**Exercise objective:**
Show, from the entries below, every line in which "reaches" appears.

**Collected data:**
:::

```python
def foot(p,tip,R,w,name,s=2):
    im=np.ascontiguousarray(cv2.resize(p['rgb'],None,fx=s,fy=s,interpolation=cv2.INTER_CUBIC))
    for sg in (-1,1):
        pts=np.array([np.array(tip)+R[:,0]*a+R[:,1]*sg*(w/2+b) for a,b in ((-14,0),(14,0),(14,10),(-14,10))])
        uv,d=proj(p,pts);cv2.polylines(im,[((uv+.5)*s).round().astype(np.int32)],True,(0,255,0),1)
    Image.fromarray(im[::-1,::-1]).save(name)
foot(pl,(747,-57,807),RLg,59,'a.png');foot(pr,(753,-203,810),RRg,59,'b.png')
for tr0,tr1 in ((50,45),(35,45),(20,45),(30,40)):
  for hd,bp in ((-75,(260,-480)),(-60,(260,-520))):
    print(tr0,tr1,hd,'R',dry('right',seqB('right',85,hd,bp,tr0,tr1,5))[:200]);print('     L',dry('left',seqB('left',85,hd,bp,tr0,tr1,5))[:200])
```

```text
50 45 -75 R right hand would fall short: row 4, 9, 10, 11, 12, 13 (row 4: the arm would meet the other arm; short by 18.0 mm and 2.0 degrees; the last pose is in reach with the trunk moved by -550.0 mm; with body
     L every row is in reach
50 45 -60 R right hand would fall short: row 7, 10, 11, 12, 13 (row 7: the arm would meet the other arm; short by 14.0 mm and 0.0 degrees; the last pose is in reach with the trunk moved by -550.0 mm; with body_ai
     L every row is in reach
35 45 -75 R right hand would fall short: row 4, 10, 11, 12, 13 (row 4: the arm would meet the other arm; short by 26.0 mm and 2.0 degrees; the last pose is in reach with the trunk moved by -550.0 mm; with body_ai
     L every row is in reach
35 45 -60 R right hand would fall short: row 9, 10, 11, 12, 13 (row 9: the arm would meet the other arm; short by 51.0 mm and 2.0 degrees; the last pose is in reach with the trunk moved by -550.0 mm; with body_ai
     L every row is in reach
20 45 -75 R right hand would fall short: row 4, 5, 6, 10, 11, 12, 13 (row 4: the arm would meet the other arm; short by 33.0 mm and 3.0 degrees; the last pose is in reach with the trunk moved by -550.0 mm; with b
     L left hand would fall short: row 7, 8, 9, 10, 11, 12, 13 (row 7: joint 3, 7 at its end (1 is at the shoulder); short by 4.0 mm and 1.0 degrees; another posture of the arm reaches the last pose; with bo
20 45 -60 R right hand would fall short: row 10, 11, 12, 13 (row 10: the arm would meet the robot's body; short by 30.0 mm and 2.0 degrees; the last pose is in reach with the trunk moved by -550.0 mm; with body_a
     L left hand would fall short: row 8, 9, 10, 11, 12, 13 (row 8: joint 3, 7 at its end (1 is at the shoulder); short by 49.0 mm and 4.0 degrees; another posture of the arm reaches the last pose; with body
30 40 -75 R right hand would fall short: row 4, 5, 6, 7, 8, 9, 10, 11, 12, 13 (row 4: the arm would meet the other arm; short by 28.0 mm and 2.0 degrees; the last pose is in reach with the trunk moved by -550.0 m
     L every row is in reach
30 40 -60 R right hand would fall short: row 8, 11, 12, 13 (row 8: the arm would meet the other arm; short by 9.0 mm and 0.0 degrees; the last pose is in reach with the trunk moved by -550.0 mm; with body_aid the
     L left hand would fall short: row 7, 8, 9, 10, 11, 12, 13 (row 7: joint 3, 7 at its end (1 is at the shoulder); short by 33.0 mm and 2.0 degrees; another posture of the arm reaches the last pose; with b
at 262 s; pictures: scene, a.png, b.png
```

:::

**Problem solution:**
     L left hand would fall short: row 7, 8, 9, 10, 11, 12, 13 (row 7: joint 3, 7 at its end (1 is at the shoulder); short by 4.0 mm and 1.0 degrees; another posture of the arm reaches the last pose; with bo
     L left hand would fall short: row 8, 9, 10, 11, 12, 13 (row 8: joint 3, 7 at its end (1 is at the shoulder); short by 49.0 mm and 4.0 degrees; another posture of the arm reaches the last pose; with body
     L left hand would fall short: row 7, 8, 9, 10, 11, 12, 13 (row 7: joint 3, 7 at its end (1 is at the shoulder); short by 33.0 mm and 2.0 degrees; another posture of the arm reaches the last pose; with b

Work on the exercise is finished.